物心ついた時から、靴づくりはそこにあった。鈴木さんの父は長田で腕を振るう婦人靴のシューズパタンナー、祖母も内職で中敷きの加工に携わるなど、まるで心身にものづくりの魂が染みるような環境がやがて堅固な土台を築いていく。
神戸っ子らしくファッションにも興味を抱くようになった彼は、高校を卒業する頃から靴にさらなる興味を持つように。大学へ進学したが特に目標もなく、父の勧めもあり中退して靴づくりの道へ進んだ。父からパターンの仕事を学びつつ、近所の靴メーカーでアルバイトを重ね技術を覚える毎日を過ごすうち、知れば知るほど靴づくりの魅力に惹かれるとともに、〝このままではいけない〟と、違う環境に身を置きたいという思いが芽生える。そんな1997年のある日イタリアへ渡り、ビスポークの紳士靴と出会い衝撃を受け「自分がやりたいのはこれだ!」と確信、フィレンツェの職人に弟子入りする。
新たな靴づくりの道
その師こそ今や世界屈指の靴職人との誉れ高いロベルト・ウゴリーニ氏だが、当時はまだ若く無名で、鈴木さんは最初の弟子だった。職人として伸び盛りの師匠のもと、鈴木さんは靴づくりのすべてを習得するだけでなく、工芸の街フィレンツェに息づくクラフトの空気を思い切り吸収する。

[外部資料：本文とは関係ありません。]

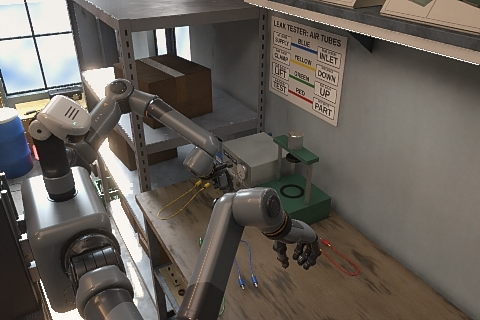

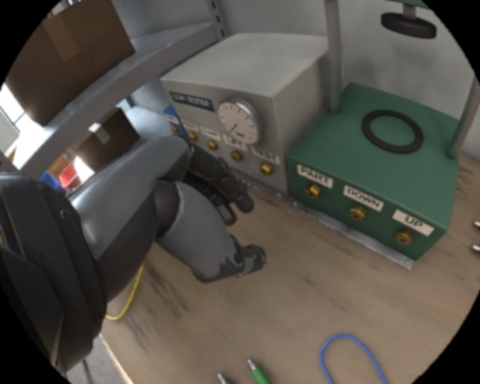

そして3年後、確かな技術と研ぎ澄ませたセンスを手にして長田へ戻り、靴づくりをはじめ、神戸はおろか日本においてのイタリア系ビスポークの草分けとなった。分業が当たり前の長田の職人たちはすべての工程を一貫しておこなうスタイルに一抹の懸念を抱きつつも、熱い励ましと温かい支援を惜しまなかったという。
当初はオーダーが少なく苦労したというが、セレクトショップへ積極的に営業をかけて販路を開拓し、そこから高いクオリティが口コミで広がっていく。その輪は神戸にとどまらず東京でさらに広がり、SNSの牽引もあって気づけば香港やマニラ、ハワイやニューヨークへと海を越えていった。
本物には国境はない。長田のものづくりの魂がイタリア仕込みの技と融合し、震災から立ち上がったこの街に新たなモデルケースを確立。壊滅的な被害を受けた長田の靴づくりは不死鳥の如く甦っただけでなく、あの日の青年が世界へと通じる新たな一筋の道を、努力と才能、そして情熱と絆で切り拓いたのだ。
未来に評価される一足を
シューズは工芸品であるとともに、ファッションアイテムのひとつでもある。ゆえに流行は大切。スピーゴラではトレンドとトラディションの絶妙なバランスを見極めデザイン、イタリア仕込みらしい遊び心をアクセントに添えつつ、顧客の希望や用途、素材特性に合わせてイメージを熟成させていく。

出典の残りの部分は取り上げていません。